In the summertime at Yoduk, workers are required to weed 1,100 square meters of farmland per day — with the 600g/day food allotment dispensed on a pro-rata basis: Finish half the job, and you get half the food.
“If a guard wants to kill someone ‘legitimately,’ it is very easy,” Jung says. “The worker is given work that he can’t finish, and then he gets less food, which makes him even less productive the next day, because he is starving. It sets off a [self-reinforcing] cycle of weakness and starvation. You can kill someone in two weeks through this method.”
During the winter, prisoners were put on firewood detail.
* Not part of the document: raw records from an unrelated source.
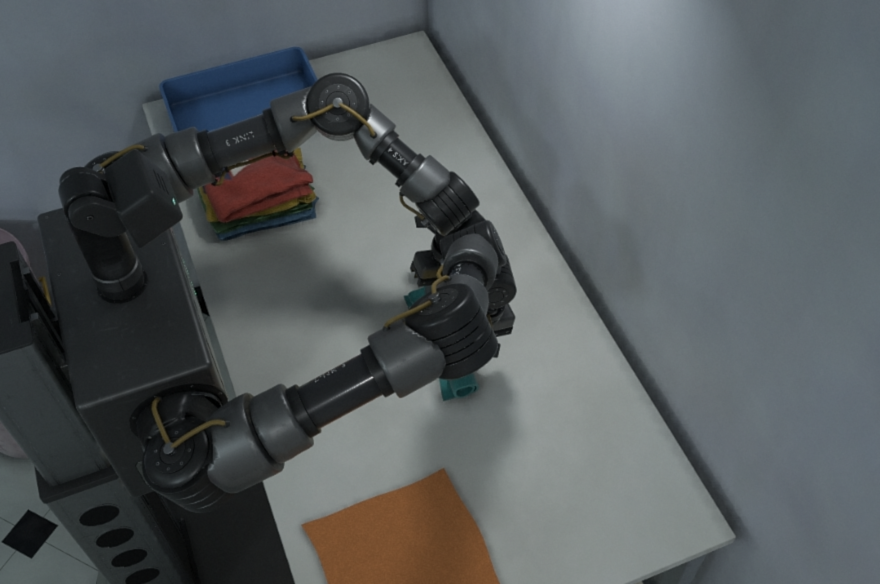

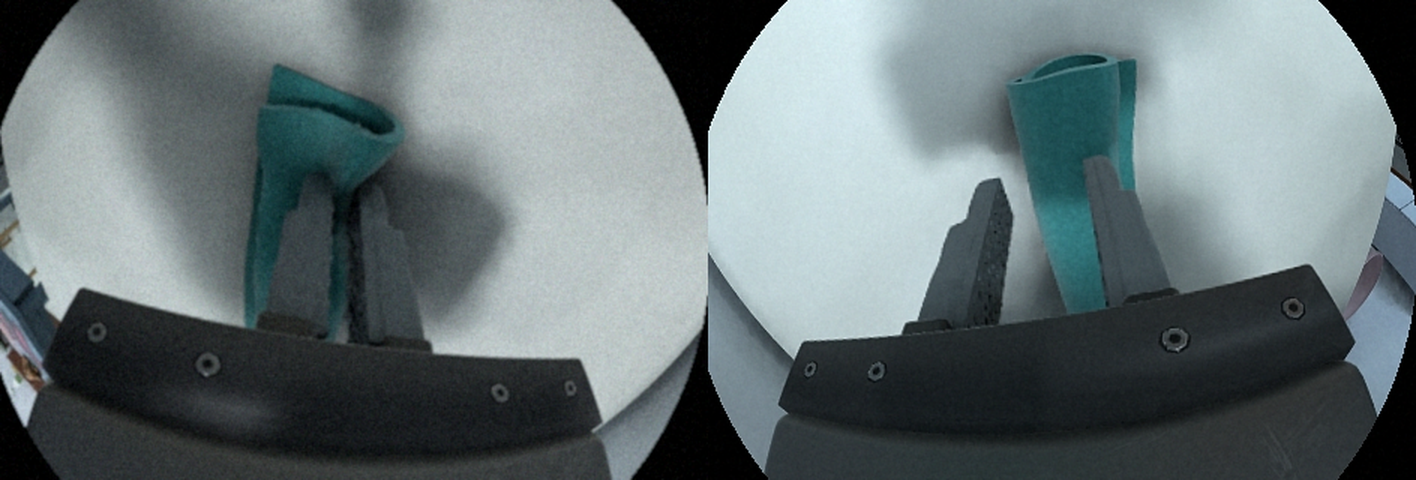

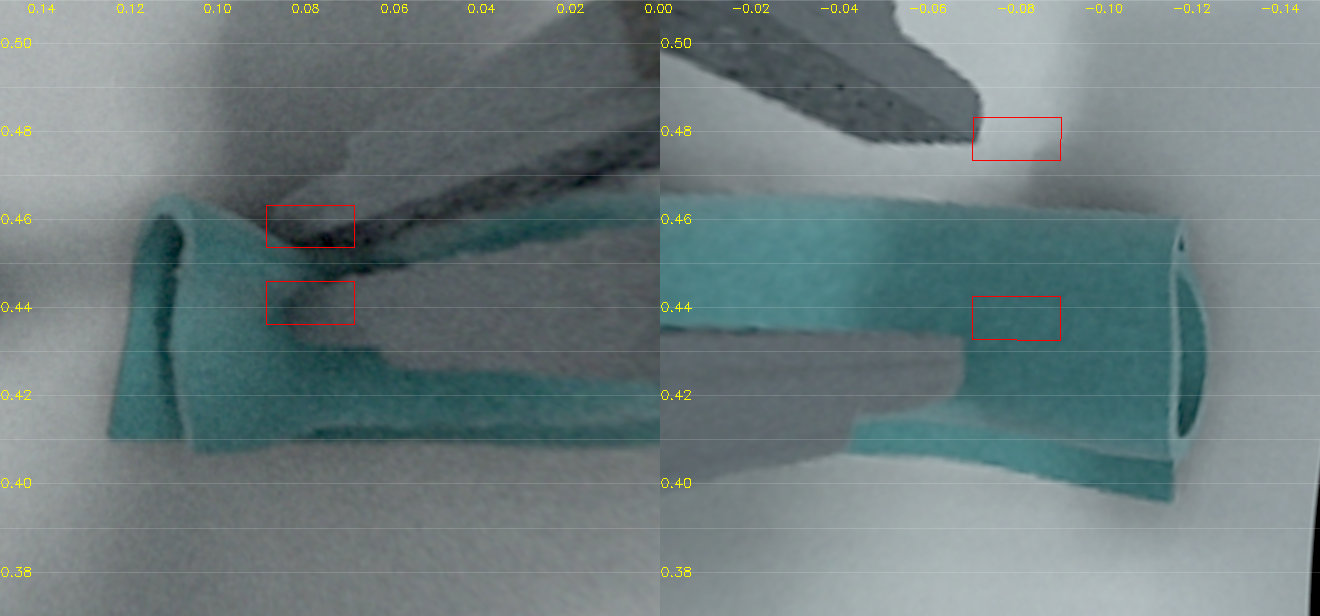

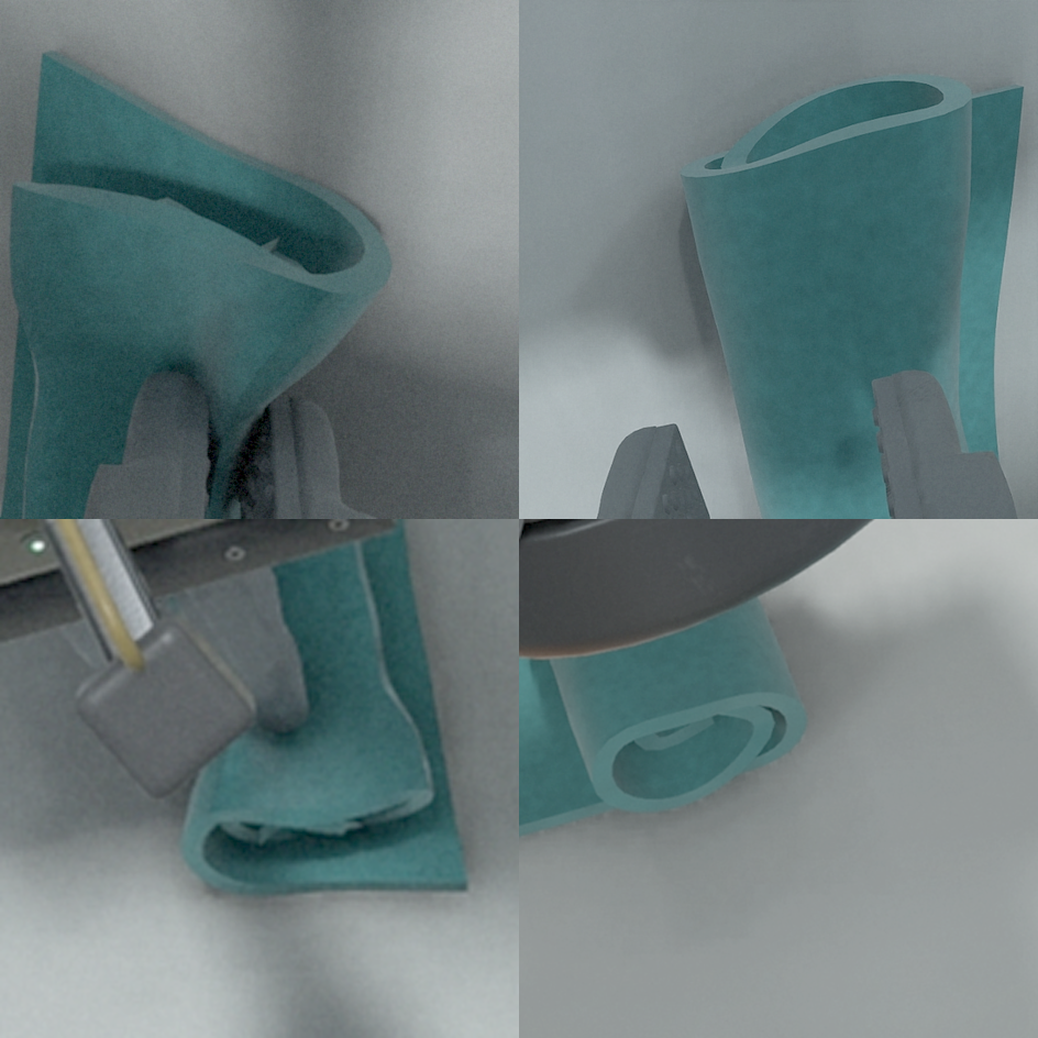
Each was made to drag a tree about four meters long, and about 30 cm in diameter, a distance of four kilometers, up and down valleys, four trees per day.
To motivate a set of four workers, the guards would set out three rice cakes on a table, with the slowest worker arriving to an empty plate. It was a sort of horrible reality-show competition staged for the guards’ own entertainment.
Jung says he saw 60 or 70 people collapse and die on tree duty. Because the ground was frozen during the winter months, the corpses were thrown into a warehouse for burial in the spring. By that time, rats — or other, desperately hungry creatures who’d broken into the warehouse — had devoured much of them.
In summertime, inmates planted vegetables. The temptation to steal and eat the seeds was so intense that guards took the precaution of mixing them with ash and human waste before dispensing the seeds to prisoners. But many inmates are so hungry that they eat the seeds anyway, after doing their best to wash them. In this way, many who escaped death from starvation instead died from colitis and other waste-borne intestinal ailments.